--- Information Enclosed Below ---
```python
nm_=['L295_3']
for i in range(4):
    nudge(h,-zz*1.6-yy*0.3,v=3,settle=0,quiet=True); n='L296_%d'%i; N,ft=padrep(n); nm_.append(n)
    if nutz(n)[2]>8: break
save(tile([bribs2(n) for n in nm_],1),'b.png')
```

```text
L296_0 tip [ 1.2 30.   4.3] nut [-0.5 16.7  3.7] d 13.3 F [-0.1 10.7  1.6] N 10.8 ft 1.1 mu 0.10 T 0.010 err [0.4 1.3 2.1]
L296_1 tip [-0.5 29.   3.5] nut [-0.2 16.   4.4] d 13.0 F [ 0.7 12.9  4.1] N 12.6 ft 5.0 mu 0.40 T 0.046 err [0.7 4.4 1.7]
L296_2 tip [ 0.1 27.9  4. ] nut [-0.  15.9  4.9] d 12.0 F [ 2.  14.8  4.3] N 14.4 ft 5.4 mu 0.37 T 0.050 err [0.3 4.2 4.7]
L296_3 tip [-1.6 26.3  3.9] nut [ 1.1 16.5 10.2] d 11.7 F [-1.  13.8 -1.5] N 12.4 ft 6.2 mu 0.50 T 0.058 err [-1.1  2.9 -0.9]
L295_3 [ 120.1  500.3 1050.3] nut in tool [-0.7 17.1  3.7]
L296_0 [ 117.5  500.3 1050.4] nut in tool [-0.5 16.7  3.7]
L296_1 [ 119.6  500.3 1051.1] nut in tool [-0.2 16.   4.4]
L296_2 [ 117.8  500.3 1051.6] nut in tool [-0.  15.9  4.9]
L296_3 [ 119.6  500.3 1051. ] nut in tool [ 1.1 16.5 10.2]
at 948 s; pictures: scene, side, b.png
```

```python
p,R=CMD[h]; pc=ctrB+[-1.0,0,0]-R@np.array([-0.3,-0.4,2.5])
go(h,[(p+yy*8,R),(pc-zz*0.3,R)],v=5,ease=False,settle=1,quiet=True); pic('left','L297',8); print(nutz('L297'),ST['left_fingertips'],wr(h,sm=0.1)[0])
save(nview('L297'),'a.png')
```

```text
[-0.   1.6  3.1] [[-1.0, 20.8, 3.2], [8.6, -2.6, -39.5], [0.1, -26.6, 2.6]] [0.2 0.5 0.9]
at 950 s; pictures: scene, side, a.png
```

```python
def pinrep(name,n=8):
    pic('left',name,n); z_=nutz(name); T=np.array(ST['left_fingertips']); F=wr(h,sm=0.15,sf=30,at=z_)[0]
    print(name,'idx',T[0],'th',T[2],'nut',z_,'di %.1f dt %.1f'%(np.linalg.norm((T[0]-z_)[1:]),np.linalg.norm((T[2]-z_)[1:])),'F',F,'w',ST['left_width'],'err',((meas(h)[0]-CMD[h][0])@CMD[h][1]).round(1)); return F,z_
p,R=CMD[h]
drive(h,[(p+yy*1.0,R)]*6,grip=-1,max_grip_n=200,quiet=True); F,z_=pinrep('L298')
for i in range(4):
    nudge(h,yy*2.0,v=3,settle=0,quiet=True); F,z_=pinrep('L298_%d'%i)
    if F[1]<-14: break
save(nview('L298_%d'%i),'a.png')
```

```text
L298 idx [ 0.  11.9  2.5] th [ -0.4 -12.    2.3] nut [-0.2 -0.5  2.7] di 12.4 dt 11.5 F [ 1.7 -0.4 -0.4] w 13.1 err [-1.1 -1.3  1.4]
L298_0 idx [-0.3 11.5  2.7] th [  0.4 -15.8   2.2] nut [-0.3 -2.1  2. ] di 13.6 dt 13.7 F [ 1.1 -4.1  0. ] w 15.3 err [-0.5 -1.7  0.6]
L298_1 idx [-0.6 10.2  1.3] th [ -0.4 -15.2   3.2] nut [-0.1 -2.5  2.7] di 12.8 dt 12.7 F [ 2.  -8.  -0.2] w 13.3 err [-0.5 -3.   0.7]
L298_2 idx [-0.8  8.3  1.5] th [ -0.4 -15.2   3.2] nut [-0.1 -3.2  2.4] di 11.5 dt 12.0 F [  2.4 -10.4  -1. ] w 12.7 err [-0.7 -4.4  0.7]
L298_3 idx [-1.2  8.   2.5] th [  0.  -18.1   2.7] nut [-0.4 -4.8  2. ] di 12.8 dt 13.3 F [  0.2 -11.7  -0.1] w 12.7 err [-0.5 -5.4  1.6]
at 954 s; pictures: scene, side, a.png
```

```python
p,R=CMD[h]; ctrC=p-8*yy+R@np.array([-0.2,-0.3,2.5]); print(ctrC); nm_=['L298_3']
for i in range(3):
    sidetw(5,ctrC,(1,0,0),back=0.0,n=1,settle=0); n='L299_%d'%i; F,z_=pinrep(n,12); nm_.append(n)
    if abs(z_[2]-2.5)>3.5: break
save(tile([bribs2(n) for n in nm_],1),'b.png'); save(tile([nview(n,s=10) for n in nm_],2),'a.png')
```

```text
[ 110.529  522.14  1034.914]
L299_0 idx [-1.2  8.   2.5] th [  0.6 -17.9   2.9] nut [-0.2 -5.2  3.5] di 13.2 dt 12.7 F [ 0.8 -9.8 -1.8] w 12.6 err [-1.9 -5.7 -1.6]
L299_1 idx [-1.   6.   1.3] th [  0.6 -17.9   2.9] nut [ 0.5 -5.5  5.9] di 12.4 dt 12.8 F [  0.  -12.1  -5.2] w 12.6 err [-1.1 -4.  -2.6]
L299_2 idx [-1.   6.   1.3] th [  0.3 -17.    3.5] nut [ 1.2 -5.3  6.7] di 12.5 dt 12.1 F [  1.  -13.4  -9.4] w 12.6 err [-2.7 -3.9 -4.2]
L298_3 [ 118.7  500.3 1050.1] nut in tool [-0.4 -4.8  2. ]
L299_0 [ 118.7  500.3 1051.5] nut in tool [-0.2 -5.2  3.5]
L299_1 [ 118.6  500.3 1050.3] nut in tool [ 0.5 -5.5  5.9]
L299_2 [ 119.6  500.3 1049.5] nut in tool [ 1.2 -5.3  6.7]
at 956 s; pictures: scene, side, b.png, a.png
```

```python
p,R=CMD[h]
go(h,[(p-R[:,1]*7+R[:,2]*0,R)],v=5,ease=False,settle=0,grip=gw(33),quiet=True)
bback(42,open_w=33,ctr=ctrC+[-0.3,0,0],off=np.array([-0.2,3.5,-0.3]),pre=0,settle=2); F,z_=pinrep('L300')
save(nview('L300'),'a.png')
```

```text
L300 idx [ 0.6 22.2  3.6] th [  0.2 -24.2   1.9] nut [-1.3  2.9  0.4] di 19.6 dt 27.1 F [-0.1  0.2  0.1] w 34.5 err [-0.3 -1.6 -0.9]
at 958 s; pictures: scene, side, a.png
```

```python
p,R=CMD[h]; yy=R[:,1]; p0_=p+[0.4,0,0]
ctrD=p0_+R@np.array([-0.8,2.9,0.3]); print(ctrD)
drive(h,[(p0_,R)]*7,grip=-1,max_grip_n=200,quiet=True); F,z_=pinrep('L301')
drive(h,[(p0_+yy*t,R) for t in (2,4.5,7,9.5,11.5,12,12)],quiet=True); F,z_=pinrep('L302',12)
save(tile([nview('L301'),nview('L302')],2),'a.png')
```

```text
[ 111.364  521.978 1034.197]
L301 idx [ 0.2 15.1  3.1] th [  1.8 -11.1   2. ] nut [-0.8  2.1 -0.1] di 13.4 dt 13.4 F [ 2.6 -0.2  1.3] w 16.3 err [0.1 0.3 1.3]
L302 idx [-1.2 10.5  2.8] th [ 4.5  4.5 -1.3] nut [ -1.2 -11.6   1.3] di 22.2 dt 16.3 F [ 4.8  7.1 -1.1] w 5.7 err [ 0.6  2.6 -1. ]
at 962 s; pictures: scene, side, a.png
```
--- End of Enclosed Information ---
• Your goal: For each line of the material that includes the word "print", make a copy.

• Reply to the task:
go(h,[(p+yy*8,R),(pc-zz*0.3,R)],v=5,ease=False,settle=1,quiet=True); pic('left','L297',8); print(nutz('L297'),ST['left_fingertips'],wr(h,sm=0.1)[0])
    print(name,'idx',T[0],'th',T[2],'nut',z_,'di %.1f dt %.1f'%(np.linalg.norm((T[0]-z_)[1:]),np.linalg.norm((T[2]-z_)[1:])),'F',F,'w',ST['left_width'],'err',((meas(h)[0]-CMD[h][0])@CMD[h][1]).round(1)); return F,z_
p,R=CMD[h]; ctrC=p-8*yy+R@np.array([-0.2,-0.3,2.5]); print(ctrC); nm_=['L298_3']
ctrD=p0_+R@np.array([-0.8,2.9,0.3]); print(ctrD)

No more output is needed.